Howard Prager, 66, and his klezmer band were set up in chairs on a slow-moving flatbed truck Monday morning as they pulled into the Highland Park Fourth of July parade lineup.
A parade hadn’t been held in three years, since before the pandemic. “Everyone was so relieved to be out,” he told reporters.
Maxwell Street Klezmer Band began with an upbeat song, one fit for weddings and celebrations. That’s when they noticed people fleeing.
Prager initially assumed there was a celebrity or something in the parade they were running to see.
“Then I noticed the panic on their faces,” he explained. “We saw mothers and fathers pushing strollers. We came across adults. We saw a lot of teenagers. And they’re all heading in the same direction. A gunman opened fire on a parade in Highland Park, a Chicago suburb, around 10 a.m. Monday, killing six people and injuring dozens more. Residents were advised to stay put for the duration of the search. Authorities said a person of interest was apprehended Monday evening.
After the shooting, the family-friendly event was transformed into a crime scene, with abandoned lawn chairs, wagons, and bikes strewn along the parade route.
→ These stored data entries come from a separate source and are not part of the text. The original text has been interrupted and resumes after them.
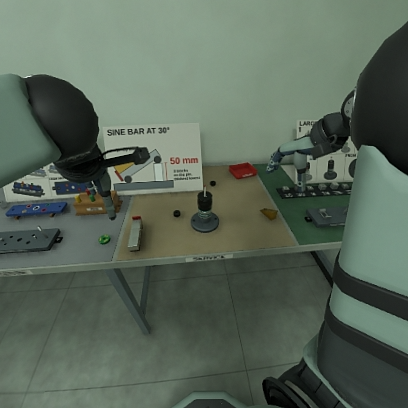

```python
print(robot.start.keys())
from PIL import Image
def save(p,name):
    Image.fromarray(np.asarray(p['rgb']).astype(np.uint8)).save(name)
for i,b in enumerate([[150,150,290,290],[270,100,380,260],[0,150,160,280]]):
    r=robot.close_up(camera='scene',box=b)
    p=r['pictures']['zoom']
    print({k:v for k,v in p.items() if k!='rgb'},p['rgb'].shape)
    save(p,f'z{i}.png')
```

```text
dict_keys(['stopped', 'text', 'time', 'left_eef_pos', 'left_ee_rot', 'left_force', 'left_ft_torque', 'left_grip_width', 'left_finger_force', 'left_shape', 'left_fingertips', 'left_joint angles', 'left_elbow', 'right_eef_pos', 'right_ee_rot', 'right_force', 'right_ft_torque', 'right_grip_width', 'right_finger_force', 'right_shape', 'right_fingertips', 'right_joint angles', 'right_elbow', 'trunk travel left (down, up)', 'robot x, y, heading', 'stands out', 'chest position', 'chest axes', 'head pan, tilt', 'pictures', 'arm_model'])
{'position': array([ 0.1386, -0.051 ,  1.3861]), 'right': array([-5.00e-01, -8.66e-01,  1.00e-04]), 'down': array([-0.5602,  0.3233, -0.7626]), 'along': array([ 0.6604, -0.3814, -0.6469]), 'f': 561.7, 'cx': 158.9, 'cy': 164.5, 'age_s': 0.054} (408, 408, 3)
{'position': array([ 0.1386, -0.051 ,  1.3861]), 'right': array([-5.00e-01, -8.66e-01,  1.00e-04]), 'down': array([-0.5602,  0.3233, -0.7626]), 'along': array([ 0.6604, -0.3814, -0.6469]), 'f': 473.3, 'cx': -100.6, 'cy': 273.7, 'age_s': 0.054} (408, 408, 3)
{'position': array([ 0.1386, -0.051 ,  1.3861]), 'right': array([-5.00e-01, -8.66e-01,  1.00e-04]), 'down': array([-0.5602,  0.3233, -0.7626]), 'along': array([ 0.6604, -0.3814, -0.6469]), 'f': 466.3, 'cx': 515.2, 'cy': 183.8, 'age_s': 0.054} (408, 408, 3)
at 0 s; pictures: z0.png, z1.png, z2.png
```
Alexander Sandoval, 39, a contractor, shook his head as he described the incident to his 5-year-old son, his partner, and her 6-year-old daughter. At 7 a.m., three hours before the festivities began, he had set up chairs in front of the stage.
“We thought it was the Navy saluting the flag when everything started happening,” he told USA TODAY. “Shots were fired. I grabbed my child and bolted.”
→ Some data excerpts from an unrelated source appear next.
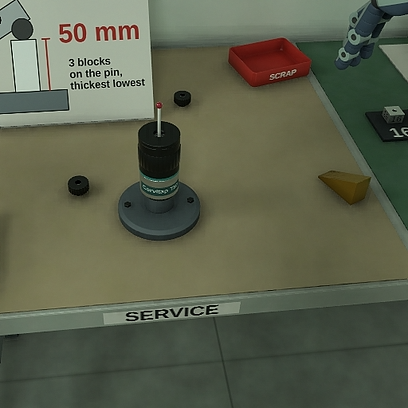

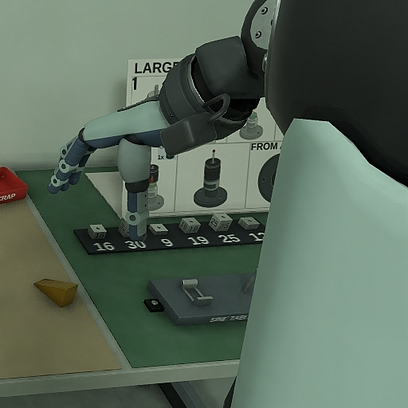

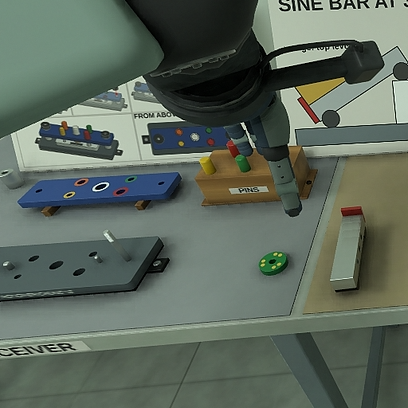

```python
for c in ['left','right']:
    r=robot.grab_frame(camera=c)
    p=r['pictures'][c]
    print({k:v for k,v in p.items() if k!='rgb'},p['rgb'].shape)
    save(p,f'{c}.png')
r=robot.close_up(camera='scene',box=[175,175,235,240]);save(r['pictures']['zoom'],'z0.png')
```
The parade is part of a daylong celebration in Highland Park, an affluent Chicago suburb known for its leafy suburban streets.
The digital archives of the Illinois State Library show annual pictures of floats towed behind station wagons dating back to at least the mid-1960s. The historical society poses in one. In another, an honor guard stands at attention as a mobile Iwo Jima statue rolls by.
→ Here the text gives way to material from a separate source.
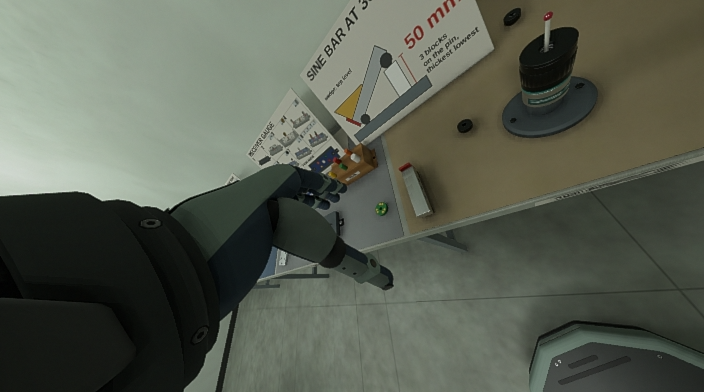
According to their website, the Maxwell Street band has been performing with a growing cast of members since 1983. The band’s website claims that, in addition to weddings and bar mitzvahs, it has toured as far as Carnegie Hall and Europe. The band has a diverse lineup of more than 20 members. They used seven musicians for the parade setup, according to Prager: violin, trombone, clarinet, trumpet, an electric piano, drums, and Prager on tuba.
The parade follows a dogleg down the street next to Highland Park Public Library. The parade turns the corner for its run down Highland Park’s main drag, where the shooting began, at the next block, where the storefronts of Central Avenue begin.
At about 10:15, the band launched into a song Prager’s sheet music calls “Freilechs fun der chuppeh” – freilech, Prager said, meaning a joyous person; the chuppeh, or chuppah, the canopy for a Jewish wedding ceremony.
They hadn’t even arrived at the corner of Central Avenue when they noticed the people fleeing. “I recognized and heard pops of the gun and thought, oh my gosh, this is something serious,” he said.
“You’ve seen disaster movies and things where people are fleeing. “It felt exactly like that,” he explained. “Like we were right in the middle of it.” People are rushing past us.”
They had to get out of there, but their truck was trapped. The driver had no idea where he was going. Finally, he said, they turned around and returned to their starting point through an opening in the crowd.
They were numb, in shock, and unsure what to do next, so they did what bands do: they went to their next gig in Skokie. But, like so many other nearby events, it had been canceled.
By the evening, Prager was speaking for his bandmates and reflecting on how the shooting had altered the Fourth of July.
“All I want to see is something that brings us all together and makes us whole again,” he explained. “I’d like to see this country come together and realize that we all believe in liberty, freedom, and peace for all.”